Fotocredit: Getty Images

Sané entschuldigt sich bei DFB-Kollegen

"Ein Abend zum Vergessen in Wien", schrieb Sané nach dem Spiel bei "X" (vormals Twitter): "Ich habe mich für die Aktion bei meinen Mannschaftskollegen in der Kabine entschuldigt. Das darf mir bei aller Emotion und bei allem Ehrgeiz nicht passieren, gerade in unserer aktuellen Situation. Ein großes Sorry auch an unsere Fans. Wir haben viel Arbeit vor uns, damit 2024 ein erfolgreiches Jahr für uns wird."
Obwohl Sanés Entschuldigung bei Nagelsmann durchaus Anklang fand, tadelte der Bundestrainer seinen Schützling für dessen Verhalten.
"Leroy hat sich vor der Mannschaft entschuldigt, was ich prinzipiell gut finde. Am Ende muss er aber so clever sein, dass er das nicht macht und eher die Rote Karte in die andere Richtung provoziert", sagte er im "ZDF". Nichtsdestotrotz sei die Aktion von Mwene ebenfalls "nicht die allerfeinste" gewesen, so der 36-Jährige weiter.

Sanés Platzverweis hat Folgen

Was auf den ersten Blick vielleicht als Ausrutscher daherkommt, hat für das DFB-Team gerade im Hinblick auf die Heim-EM im kommenden Jahr aber durchaus Folgen.
Immerhin erwartet Sané nach seiner glatten Roten Karte nun von offizieller Seite eine Sperre von mindestens zwei Länderspielen.

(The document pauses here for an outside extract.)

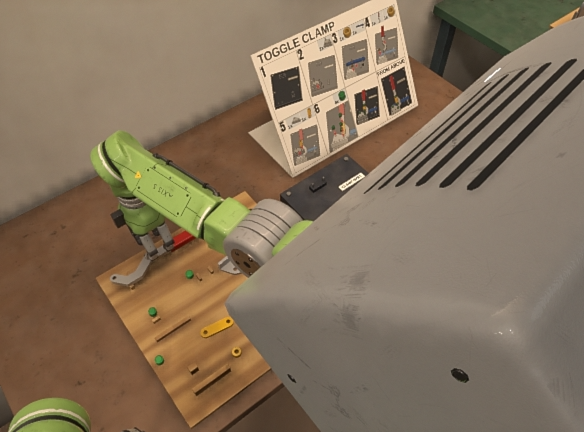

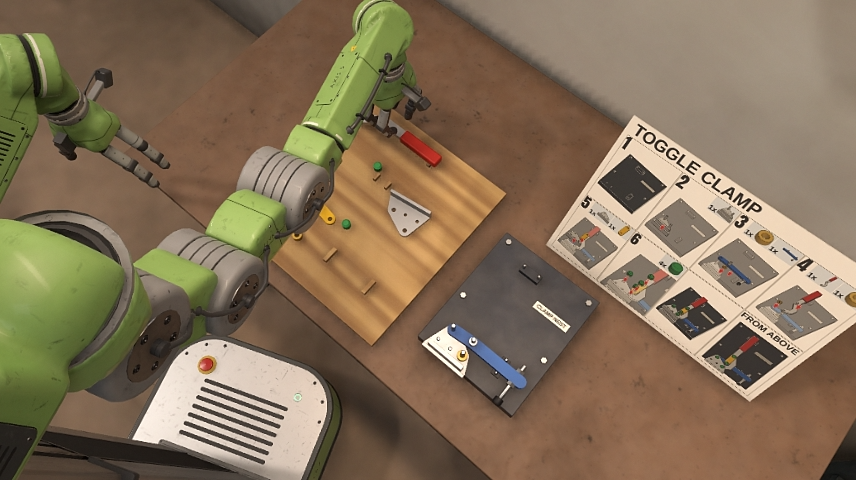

Auch wenn die Spiele bei der Europameisterschaft davon nicht unmittelbar betroffen sind, muss Nagelsmann auf dem Weg dorthin in den kommenden Partien im März auf einen seiner wichtigsten Offensivspieler verzichten. Eine optimale EM-Vorbereitung sieht anders aus.
Dabei wäre für die deutsche Nationalmannschaft gerade nach den jüngsten Pleiten gegen Österreich und die Türkei (2:3) am vergangenen Samstag jeder weitere Härtetest in vermeintlicher Bestbesetzung von enormer Bedeutung.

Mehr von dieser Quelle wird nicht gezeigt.